宴の後
その日の夜、さすがに素面では眠れないだろう、ということでモルフォに出かけた。
小雨が驟雨となって、顔を濡らした、多少は、暑さがおさまるか、有難いことである。ぬるい雨が顔を濡らし、まるで泣いているかのように頬を濡らす。手にはまだ九蓮宝塔の手ごたえが熱く残っている。我ながら、どうかしてるぜ、あんな修羅場にのこのこ行ってやくざの親分に説教された。
ゴールデン街は木造りの店が多い。雨に濡れて、木の光沢が鮮やかに見える。木は有機物だから、このような絵を描けるのだろう。
「おや、英雄のお出ましね」とジェーンは笑った。
「何のことですか?」
「とぼけないで、もう新宿では、もう知らないものはいないわよ、九蓮宝塔をやくざの麻雀で自模った男、誰が言ったか新宿の龍」
「はあ、それは何ともハハハ」
「笑いごとじゃないわよ、まじめな話、あなたしばらく新宿には近づいたらだめよ」
「なぜに?」
「ばかね、あんたの首狙って、全国の雀士が新宿に来るってことよ。まさか正体が東大生とは思わないでしょうから、学校に逃げなさい。あんたも、もう来年は卒業でしょ。将来を考えて」
「村岡の親分に博打はもうやめろと言われました。怪物が僕の中に住んでいる。そいつに殺されるってね」
「怪物と闘うものは怪物となるなかれ。深淵を見る者は深淵もまたお前を見ている。ニーチェね」
「はあ」
と言うわけで、仕方なく将来を考えて、周りの学生に聞いてみたら、法学部だから国家公務員試験一種を受けると答えた人間が多かった。東大法学部だから当然のことだが、ほかにはマスコミ試験とかが多かった。とにかくリクルートスーツで会社訪問は願い下げだ。これを通すとなると、一発試験の公務員ということになる。世界遺産の管理とかの仕事だったら至上のヨロコビである。なので、麻雀をやめて、猛烈な試験勉強に入った。まあ要領は東大試験と同じである。つまりは問題をいかに多く解くか、いかに問答式に知識を蓄えるか。つまり弁証法である。一日8時間の勉強を半年続けた。同時に卒業論文も仕上げなければならないが。
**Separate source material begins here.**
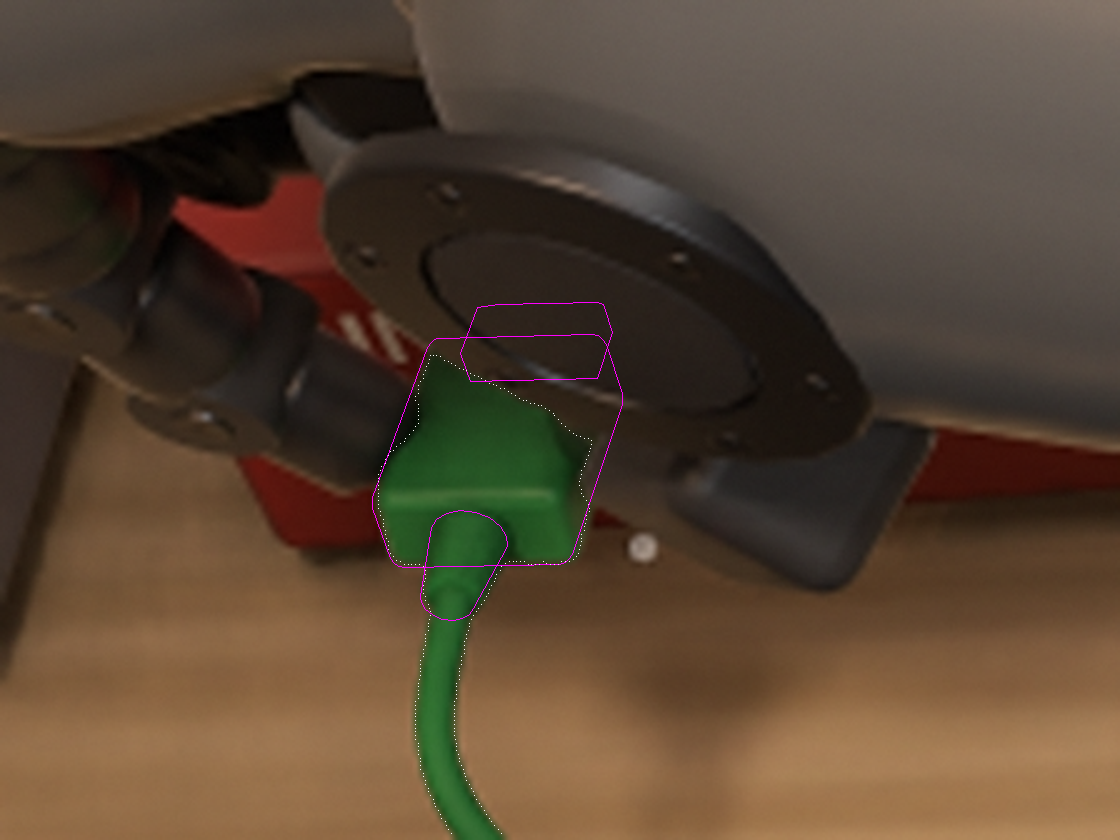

そして一次試験に受かった龍博は、いやいや面接試験に赴き、世界遺産にといった瞬間、「君は一次試験トップなんだよ。馬鹿なこと言うな、じゃないと面接で落とすぞ」と罵られ、後はエスカレーターに乗せられたように財務省に放り込まれたというマンガみたいな展開になった。
あれから十五年か、
真剣の麻雀はあれから止めた。もともと、学資と生活費稼ぎだから目的はとうに達していた。特に最後のアレで五百万という大金を得たから、あとは卒業を待つだけだった。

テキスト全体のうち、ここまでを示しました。